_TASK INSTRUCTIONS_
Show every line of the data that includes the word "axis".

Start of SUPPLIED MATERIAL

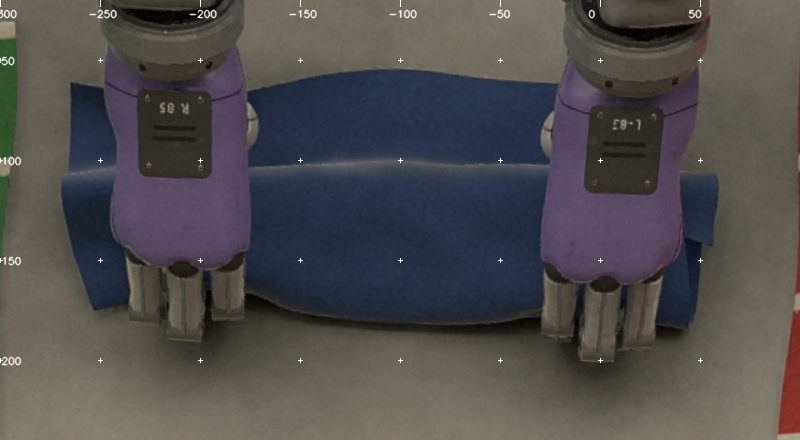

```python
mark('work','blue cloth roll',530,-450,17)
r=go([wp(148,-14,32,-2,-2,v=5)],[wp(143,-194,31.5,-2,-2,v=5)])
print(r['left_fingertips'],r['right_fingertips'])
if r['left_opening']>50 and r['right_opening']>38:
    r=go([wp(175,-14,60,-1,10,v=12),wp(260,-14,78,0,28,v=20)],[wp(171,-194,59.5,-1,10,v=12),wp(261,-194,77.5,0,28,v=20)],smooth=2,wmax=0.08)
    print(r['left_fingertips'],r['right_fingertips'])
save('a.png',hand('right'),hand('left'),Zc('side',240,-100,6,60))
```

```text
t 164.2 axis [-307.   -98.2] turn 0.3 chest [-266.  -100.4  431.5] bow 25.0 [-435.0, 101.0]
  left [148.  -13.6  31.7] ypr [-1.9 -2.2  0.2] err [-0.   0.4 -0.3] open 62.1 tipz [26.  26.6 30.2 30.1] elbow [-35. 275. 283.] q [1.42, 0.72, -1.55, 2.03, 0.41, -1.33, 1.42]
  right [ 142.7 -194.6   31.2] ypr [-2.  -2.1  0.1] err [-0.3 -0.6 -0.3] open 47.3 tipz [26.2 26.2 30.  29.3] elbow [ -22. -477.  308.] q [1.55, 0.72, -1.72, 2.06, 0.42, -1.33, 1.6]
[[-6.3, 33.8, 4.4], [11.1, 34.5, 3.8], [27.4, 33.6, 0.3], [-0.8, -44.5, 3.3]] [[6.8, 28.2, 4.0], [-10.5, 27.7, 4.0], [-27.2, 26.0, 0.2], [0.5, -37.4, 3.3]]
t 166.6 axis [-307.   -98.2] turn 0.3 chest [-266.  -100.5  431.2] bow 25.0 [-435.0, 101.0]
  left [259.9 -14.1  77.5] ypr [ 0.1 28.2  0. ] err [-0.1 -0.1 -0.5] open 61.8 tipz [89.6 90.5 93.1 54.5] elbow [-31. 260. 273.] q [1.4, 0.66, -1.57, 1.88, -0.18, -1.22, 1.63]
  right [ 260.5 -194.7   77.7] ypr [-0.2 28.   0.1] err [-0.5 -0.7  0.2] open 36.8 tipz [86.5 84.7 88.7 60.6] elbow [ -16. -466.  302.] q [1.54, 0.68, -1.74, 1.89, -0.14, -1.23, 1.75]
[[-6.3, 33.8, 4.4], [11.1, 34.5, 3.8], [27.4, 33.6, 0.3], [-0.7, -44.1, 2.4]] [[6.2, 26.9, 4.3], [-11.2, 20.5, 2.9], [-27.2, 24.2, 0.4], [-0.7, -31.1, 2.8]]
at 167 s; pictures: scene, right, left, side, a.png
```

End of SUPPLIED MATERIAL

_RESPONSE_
t 164.2 axis [-307.   -98.2] turn 0.3 chest [-266.  -100.4  431.5] bow 25.0 [-435.0, 101.0]
t 166.6 axis [-307.   -98.2] turn 0.3 chest [-266.  -100.5  431.2] bow 25.0 [-435.0, 101.0]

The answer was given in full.